Defendants’ (Respondent’s) case
On 10th March, 2011 the Defendants (now Respondents) filed their Statement of Defence which included a Plea in Limine Litis, the outcome of which is not in issue before us.
They admitted the other averments but denied paragraph 4 of the Plaint and contended that the movables were transferred and paid for under a separate agreement. They also denied the averments in paragraph 5 of the Plaint and contended that the Appellant was paid the correct market value price and further added advantages and sums paid over and above the market value. They averred that the Appellant was a trespasser and must vacate the said property. They prayed for an order dismissing the Plaint with costs.
Decision of the Supreme Court
The Learned Trial Judge delivered judgment in this suit on 2nd March, 2017 and inter alia stated at paragraph 70 of his Judgment concluded as follows –
“On a balance of probabilities I find that the Plaintiff and Defendants agreed a price for the heritable subjects that is the land, at SR1, 245,000.00. This fell within the normal range. I find that an extra payment was agreed to be remitted in Seychelles Rupees and in US Dollars as aforesaid and was done. This extra payment plus the payment for the land was the price agreed between a willing buyer and a willing seller for the whole subjects. I disregard the valuation of SR12, 125,000.00, it has no real relevance, it is grossly excessive and is not a figure on which lesion can be based. I reject each application by the Plaintiff in his Plaint. I find that the First and Second Defendants are correctly registered as the co-proprietors of parcels of land C948 and C949 in the Land register”.

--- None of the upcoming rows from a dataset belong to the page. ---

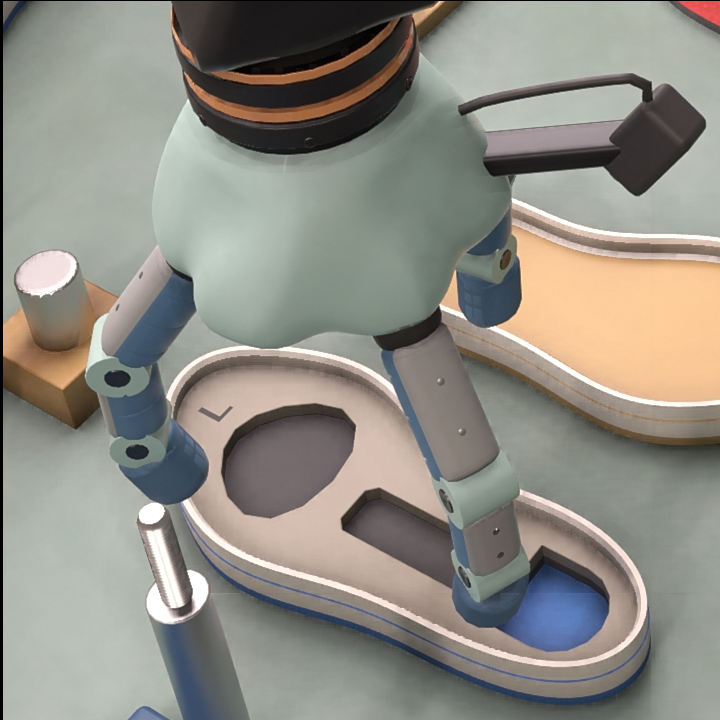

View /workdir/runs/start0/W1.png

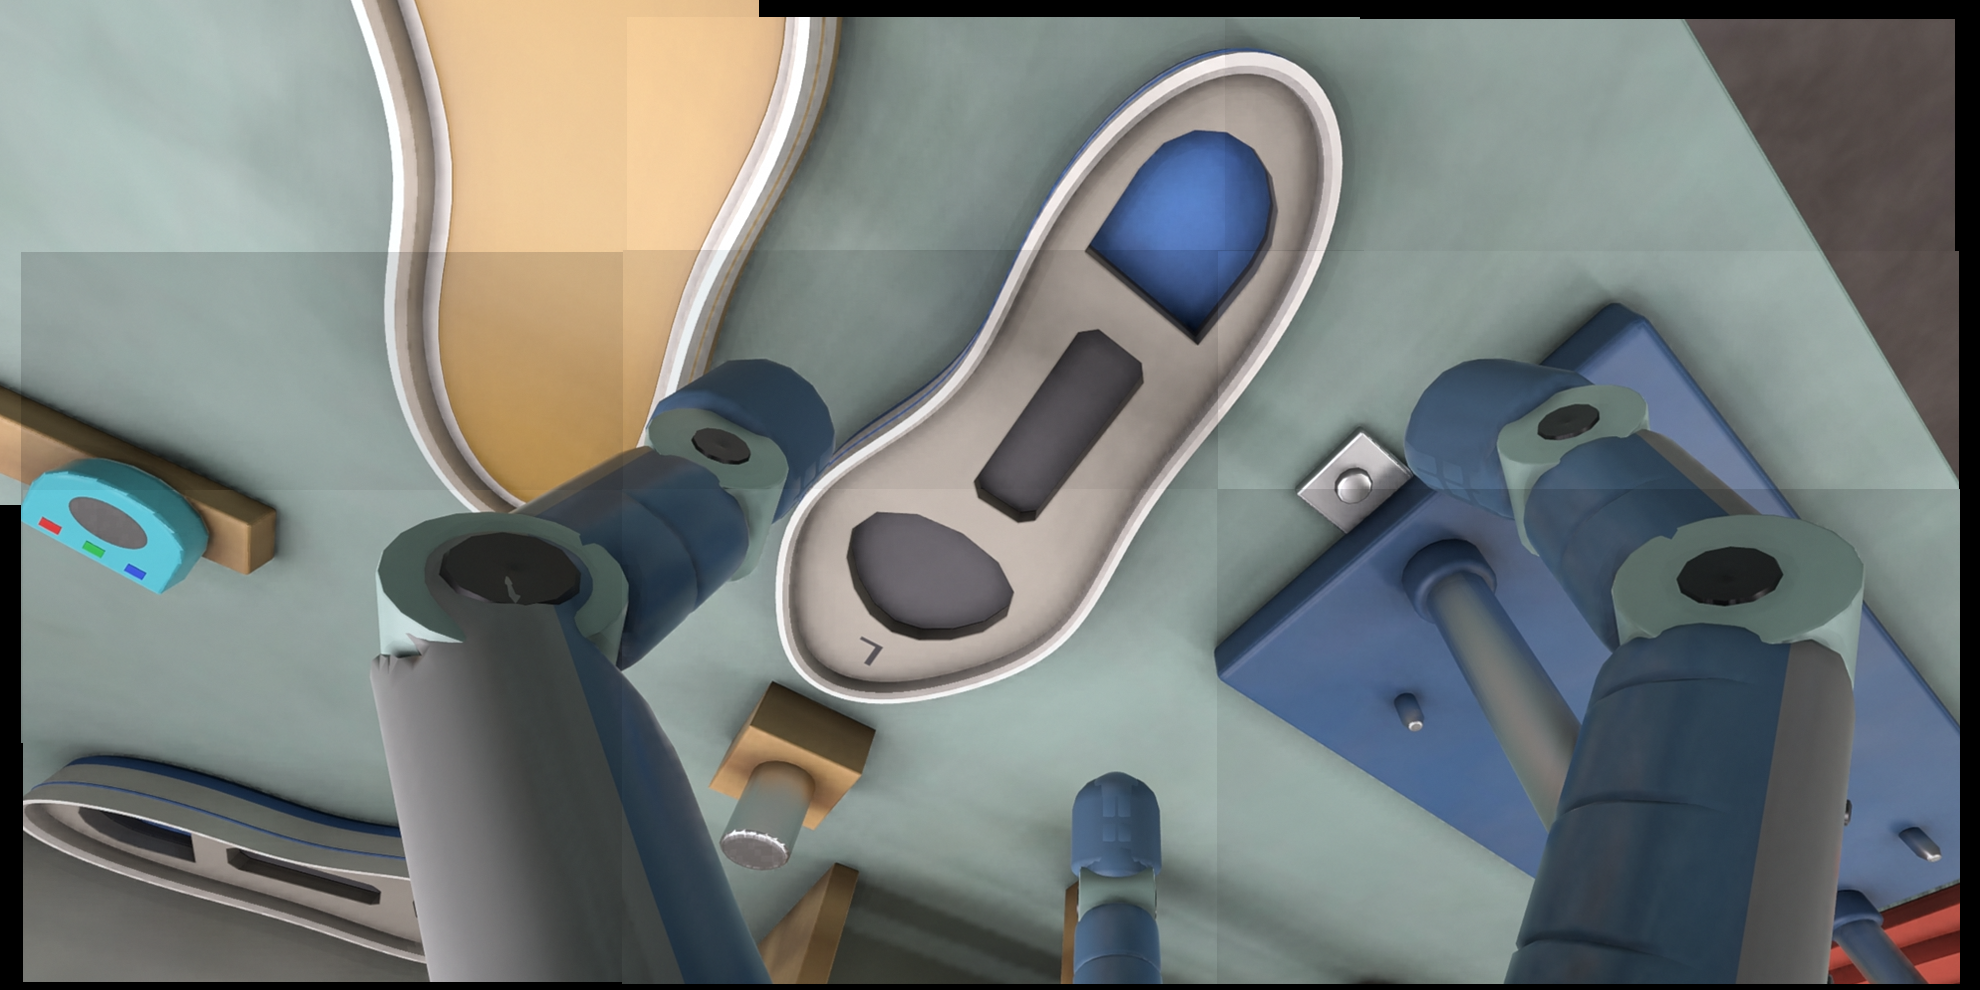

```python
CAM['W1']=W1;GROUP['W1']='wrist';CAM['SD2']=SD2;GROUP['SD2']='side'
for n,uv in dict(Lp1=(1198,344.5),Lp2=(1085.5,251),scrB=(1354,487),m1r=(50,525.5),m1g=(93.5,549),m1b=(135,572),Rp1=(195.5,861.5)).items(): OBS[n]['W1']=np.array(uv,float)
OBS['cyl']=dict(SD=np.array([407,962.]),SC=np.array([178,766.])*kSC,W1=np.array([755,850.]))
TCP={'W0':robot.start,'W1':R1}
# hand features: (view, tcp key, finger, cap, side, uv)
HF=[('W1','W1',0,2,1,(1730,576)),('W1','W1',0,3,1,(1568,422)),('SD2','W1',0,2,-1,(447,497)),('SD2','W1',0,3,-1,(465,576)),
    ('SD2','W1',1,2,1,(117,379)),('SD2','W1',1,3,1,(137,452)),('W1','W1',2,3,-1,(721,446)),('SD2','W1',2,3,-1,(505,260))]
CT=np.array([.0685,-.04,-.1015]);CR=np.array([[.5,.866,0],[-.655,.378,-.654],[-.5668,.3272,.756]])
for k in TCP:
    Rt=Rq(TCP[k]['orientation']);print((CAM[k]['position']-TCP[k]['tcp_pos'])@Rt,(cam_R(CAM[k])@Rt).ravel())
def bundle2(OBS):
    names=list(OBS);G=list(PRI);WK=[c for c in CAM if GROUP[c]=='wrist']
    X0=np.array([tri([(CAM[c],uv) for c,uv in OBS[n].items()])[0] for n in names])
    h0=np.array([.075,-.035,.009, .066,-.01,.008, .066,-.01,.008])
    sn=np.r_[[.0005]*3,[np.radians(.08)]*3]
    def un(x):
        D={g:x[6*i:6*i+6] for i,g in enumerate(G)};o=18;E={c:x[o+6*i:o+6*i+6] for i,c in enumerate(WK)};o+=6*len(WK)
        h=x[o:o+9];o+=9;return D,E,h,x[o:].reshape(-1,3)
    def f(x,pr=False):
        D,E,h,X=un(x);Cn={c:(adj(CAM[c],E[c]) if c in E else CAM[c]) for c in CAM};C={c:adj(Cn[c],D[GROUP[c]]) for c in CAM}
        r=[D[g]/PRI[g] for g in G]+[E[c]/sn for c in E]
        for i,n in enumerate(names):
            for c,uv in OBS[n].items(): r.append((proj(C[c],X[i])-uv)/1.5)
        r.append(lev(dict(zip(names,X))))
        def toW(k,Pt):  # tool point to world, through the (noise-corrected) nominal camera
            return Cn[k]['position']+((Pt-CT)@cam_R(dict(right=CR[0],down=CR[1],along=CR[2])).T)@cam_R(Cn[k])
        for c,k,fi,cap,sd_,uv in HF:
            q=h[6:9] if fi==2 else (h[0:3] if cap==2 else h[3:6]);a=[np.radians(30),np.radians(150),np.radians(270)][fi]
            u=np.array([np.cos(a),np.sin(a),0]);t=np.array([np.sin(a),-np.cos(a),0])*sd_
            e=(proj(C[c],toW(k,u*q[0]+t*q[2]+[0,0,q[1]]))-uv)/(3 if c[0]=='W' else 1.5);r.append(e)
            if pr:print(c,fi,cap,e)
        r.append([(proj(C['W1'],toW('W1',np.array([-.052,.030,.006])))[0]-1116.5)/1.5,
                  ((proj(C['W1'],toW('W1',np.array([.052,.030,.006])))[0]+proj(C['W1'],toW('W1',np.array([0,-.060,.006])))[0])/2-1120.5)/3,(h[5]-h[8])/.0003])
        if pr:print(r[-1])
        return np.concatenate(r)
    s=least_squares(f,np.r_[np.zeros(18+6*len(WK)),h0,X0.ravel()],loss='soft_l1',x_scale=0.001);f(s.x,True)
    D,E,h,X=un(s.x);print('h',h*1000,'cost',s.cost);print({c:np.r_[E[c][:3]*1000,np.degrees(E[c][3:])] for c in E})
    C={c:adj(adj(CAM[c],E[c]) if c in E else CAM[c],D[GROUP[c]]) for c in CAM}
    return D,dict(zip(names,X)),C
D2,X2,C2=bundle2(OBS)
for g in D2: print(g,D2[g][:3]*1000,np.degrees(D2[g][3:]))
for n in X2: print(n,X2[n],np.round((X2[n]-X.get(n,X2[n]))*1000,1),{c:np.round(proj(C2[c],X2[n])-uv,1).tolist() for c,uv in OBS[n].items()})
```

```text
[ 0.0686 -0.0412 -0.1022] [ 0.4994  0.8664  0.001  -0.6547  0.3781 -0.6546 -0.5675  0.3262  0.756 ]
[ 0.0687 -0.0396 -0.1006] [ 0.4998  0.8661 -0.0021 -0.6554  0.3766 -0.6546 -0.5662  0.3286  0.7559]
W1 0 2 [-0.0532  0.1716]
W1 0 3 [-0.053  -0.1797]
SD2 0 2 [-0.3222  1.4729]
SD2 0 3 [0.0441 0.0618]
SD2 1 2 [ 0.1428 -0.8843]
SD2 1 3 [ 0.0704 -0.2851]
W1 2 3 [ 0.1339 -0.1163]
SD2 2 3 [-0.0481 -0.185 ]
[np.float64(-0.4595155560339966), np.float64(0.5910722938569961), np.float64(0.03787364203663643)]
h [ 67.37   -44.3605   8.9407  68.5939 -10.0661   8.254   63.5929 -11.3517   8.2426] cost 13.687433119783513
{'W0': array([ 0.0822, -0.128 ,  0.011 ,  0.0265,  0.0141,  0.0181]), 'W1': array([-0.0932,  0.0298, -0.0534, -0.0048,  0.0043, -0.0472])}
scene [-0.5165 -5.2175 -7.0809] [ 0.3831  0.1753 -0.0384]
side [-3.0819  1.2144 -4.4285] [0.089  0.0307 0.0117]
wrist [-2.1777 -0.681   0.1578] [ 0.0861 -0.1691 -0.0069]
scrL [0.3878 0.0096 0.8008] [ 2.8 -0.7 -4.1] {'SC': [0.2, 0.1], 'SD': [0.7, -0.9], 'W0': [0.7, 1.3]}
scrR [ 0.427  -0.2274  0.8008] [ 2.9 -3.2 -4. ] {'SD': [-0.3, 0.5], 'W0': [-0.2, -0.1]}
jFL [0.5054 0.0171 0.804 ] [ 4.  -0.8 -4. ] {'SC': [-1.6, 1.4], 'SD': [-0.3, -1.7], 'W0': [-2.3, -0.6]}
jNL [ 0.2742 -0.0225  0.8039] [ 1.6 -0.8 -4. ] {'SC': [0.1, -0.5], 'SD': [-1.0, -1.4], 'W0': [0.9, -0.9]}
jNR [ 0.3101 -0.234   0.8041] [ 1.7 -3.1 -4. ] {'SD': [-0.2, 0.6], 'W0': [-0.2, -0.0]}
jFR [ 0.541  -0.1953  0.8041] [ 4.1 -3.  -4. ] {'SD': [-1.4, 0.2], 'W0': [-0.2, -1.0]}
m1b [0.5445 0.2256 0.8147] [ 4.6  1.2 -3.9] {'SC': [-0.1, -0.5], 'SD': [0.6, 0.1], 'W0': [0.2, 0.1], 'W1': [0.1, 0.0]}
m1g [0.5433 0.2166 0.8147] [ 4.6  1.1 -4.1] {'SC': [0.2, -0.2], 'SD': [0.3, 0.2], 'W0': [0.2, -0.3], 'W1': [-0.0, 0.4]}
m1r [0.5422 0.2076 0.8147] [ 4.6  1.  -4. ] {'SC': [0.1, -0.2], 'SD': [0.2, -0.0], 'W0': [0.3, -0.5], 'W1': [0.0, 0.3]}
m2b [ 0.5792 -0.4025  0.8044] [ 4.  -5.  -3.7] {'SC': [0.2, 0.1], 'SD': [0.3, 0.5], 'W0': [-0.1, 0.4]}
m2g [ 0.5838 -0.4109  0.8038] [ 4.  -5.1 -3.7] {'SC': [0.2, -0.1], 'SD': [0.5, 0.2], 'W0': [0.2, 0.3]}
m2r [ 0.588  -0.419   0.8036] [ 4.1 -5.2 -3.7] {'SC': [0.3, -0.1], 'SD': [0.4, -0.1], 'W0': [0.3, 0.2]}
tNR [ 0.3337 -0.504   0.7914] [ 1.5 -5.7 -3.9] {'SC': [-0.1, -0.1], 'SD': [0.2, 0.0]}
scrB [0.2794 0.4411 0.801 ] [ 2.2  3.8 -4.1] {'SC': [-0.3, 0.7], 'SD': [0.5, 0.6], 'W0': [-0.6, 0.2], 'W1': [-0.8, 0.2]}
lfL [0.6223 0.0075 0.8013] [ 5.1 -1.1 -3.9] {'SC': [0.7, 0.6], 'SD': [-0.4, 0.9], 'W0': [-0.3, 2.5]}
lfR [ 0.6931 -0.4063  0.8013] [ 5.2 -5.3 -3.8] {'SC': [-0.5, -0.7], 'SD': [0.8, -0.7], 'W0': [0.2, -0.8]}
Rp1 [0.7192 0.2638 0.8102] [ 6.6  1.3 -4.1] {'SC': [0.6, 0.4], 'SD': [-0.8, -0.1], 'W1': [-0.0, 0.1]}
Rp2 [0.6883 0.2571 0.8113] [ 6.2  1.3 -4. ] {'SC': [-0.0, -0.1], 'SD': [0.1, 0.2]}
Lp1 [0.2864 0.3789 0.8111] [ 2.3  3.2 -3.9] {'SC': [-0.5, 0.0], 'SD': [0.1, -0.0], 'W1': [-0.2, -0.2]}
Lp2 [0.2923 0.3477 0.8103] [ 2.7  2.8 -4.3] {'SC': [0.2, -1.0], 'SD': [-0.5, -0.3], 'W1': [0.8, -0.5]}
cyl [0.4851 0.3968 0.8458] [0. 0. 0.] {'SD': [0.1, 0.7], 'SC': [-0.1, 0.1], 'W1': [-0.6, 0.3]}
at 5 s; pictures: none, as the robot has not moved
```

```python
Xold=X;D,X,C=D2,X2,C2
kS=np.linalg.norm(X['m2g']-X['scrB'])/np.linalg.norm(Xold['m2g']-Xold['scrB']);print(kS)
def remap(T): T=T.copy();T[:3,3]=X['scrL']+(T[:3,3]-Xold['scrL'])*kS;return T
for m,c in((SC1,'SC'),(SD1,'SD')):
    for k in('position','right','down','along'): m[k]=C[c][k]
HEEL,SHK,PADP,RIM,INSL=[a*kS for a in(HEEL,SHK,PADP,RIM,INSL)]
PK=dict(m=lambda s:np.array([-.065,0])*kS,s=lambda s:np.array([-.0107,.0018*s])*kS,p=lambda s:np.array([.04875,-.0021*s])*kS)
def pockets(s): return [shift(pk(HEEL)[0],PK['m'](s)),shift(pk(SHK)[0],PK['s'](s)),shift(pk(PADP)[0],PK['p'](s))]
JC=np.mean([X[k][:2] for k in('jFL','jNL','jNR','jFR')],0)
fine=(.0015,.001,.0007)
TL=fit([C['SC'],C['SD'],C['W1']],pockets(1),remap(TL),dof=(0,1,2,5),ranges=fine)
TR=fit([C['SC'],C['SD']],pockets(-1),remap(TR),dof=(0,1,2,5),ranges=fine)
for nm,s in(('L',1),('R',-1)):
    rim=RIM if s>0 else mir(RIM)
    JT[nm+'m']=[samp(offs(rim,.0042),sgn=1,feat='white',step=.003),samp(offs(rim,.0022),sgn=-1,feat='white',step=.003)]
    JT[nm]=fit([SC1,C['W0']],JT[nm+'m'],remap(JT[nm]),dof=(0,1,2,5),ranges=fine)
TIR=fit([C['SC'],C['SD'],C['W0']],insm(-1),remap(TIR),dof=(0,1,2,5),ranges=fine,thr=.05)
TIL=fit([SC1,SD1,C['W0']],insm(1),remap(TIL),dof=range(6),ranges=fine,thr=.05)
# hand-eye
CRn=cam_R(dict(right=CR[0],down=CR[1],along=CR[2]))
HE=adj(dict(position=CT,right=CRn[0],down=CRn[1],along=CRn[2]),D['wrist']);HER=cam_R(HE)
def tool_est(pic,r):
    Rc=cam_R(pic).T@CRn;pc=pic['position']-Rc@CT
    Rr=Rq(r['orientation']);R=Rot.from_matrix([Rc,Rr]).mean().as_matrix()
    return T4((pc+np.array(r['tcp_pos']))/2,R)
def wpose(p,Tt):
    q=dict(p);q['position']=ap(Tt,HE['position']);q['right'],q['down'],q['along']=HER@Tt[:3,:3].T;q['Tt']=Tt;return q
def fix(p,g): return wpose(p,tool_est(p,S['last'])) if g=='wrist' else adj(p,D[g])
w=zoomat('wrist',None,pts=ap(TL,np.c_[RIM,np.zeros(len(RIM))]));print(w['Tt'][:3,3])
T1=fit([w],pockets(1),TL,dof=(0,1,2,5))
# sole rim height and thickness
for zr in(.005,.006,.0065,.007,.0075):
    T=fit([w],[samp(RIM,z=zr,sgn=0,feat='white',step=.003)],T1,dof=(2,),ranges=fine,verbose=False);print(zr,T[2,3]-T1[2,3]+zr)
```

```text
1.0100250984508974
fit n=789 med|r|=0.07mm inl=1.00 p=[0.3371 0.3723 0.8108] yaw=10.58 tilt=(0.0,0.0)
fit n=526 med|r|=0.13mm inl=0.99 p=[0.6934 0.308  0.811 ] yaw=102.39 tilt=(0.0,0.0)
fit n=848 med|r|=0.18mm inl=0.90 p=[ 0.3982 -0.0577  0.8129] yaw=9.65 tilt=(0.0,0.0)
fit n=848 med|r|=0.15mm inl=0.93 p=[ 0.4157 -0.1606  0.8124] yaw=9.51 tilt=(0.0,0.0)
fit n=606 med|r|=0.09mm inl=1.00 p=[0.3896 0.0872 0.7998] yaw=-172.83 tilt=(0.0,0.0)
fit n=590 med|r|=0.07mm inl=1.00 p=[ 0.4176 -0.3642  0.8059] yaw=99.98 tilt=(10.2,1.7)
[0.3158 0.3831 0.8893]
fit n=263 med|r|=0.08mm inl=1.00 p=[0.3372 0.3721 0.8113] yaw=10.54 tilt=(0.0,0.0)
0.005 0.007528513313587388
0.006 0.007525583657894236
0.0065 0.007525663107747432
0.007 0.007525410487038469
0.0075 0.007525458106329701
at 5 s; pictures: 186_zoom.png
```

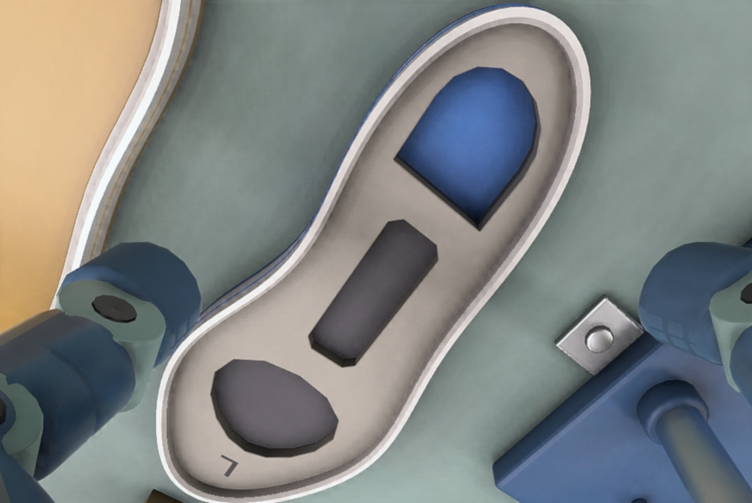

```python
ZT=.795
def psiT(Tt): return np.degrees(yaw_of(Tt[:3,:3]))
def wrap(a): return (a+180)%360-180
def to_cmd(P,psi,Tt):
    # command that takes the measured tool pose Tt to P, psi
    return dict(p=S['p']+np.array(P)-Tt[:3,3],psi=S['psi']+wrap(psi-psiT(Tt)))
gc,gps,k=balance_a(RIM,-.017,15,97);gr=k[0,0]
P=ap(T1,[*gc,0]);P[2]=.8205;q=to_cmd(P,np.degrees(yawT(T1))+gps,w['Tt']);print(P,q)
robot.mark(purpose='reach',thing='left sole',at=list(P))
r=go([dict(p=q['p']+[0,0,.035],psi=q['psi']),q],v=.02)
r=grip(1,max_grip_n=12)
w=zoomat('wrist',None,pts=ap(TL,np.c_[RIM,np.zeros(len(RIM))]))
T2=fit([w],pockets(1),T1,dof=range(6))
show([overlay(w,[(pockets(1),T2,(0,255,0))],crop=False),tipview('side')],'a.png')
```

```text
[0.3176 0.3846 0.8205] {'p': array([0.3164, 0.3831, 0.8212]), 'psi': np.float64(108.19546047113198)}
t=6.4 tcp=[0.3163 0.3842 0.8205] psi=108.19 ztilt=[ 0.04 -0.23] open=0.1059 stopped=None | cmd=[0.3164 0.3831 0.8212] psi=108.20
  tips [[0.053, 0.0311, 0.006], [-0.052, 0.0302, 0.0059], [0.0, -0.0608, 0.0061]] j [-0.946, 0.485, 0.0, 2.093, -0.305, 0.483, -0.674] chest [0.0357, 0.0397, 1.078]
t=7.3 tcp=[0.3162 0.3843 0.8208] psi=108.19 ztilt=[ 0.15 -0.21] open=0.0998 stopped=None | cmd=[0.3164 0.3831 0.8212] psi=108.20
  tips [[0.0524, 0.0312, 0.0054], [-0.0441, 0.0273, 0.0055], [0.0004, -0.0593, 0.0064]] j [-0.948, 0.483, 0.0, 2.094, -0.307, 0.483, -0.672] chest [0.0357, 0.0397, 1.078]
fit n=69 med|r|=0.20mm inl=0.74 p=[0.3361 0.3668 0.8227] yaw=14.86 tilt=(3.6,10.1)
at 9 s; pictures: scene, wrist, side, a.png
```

At paragraph 71 the Learned Trial Judge stated –
“The Plaintiff’s case fails and I find for the Defendants. The Plaintiff is in unlawful possession of the property and the Defendants are now entitled to enter and take possession of the whole property”
At paragraph 72 the Learned Trial Judge ordered as follows –
“I ORDER the Plaintiff to vacate the property on or before 15th May 2017, failing which I direct the Registrar of the Supreme Court to issue a writ of habere facias possessionem to evict the Plaintiff from the property”.
Grounds of Appeal
On 5th April, 2017 the Appellant filed Notice of Appeal setting out six grounds of appeal against the whole of the decision of the Learned Trial Judge delivered on 2nd March, 2017 dismissing the Plaint of the Appellant. The grounds of Appeal are as follows:
The learned trial judge erred in law in admitting evidence in respect of the payments over and above the sum of SR1, 245,000.00 as mentioned in the transfer document of parcels C948 and C949, dated the 27th of October, 2007.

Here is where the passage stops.